With the design decided, the focus switched to implementation. Initial progress augured well. President Demirel was onside. Raci Bademli was dynamic, determined and decisive. A proposed bridge was stopped, a planned motorway diverted. This involved “heady politics”, affirmed Watkins, who was especially impressed when Bademli insisted on the demolition of posh houses illegally erected by well-to-do Turks near Suvla Bay.

But this auspicious progress slowed. The political and funding environment changed. Bademli found himself diverted into other spheres, notably the preparation of national codes in response to earthquakes. And Broegger and Reine were struggling. According to Reine, they had disagreements with Bademli and found the Turkish bureaucracy “very difficult”.
 
The Norwegians were young (early thirties) and inexperienced. During implementation they felt they were denied both appropriate support and adequate clarity in what was expected of them. On the other hand, some insiders concluded that the Norwegians' design skills exceeded their political nous and resourcefulness.
 
This is a familiar story for Australians aware of the difficulties endured by Walter Burley Griffin in Canberra and Joern Utzon at the Sydney Opera House. Winning a design competition is only the start. Implementation can be a fraught process.
 
Another problem, admirers of the Norwegian design felt, was that too many official representatives from Australia and New Zealand were unsympathetic. Too often they ignored the Norwegian design, frustrated by what they saw as its impractical restrictions, and pursued priorities of their own that contravened it.
 
This was influential. Bademli, like Watkins, sensed that united international will was essential. The design would not be implemented if left to Turkey alone. Bademli battled on, but was overworked as usual and had bureaucratic difficulties of his own to contend with.
 
The most devastating blow for the Gallipoli Peace Park came in 2003. Raci Bademli was diagnosed with cancer and died a few months later.

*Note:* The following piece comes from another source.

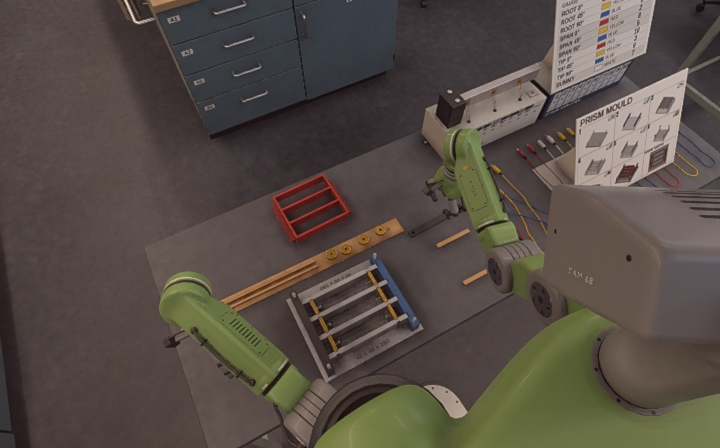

Events in 2005 reinforced the impression that the superb vision of Bademli, Broegger and Reine seems further away from implementation at Anzac Cove than ever. There could hardly be a more incompatible development than the roadworks shambles. It was, Murcutt lamented, “a landscape tragedy”.

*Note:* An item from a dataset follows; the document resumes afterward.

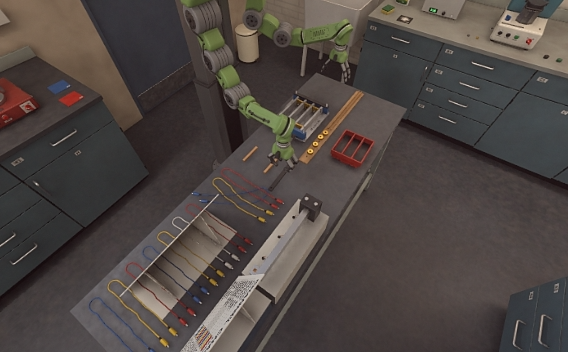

The situation now is not promising. Demirel is no longer president. The current Turkish government has a pro-development ethos. Negotiations are in train between the Turkish and Australian governments to avert another potential heritage catastrophe, this time on the second ridge inland from Anzac Cove. Broegger and Reine have had no role at Gallipoli since 2001. The vacuum Bademli left has not been filled.

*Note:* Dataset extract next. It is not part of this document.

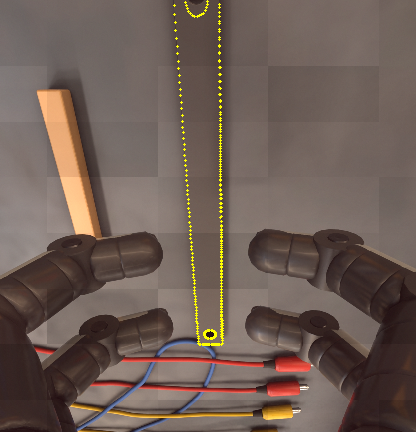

Meanwhile more and more buses bring in more and more tourists. The number of visitors has increased exponentially, and the unique heritage of the Anzac sector is increasingly vulnerable.   

Still, Tony Watkins, for one, has not lost hope. The fundamentals have not changed, he maintains: “The need now is the same as ever—to implement the award-winning design”. New Zealand Prime Minister Helen Clark, whose great uncle died near Hill 60, is keen to do what she can to make it happen. Australia, too, should surely be striving to ensure that the Norwegians' design is implemented.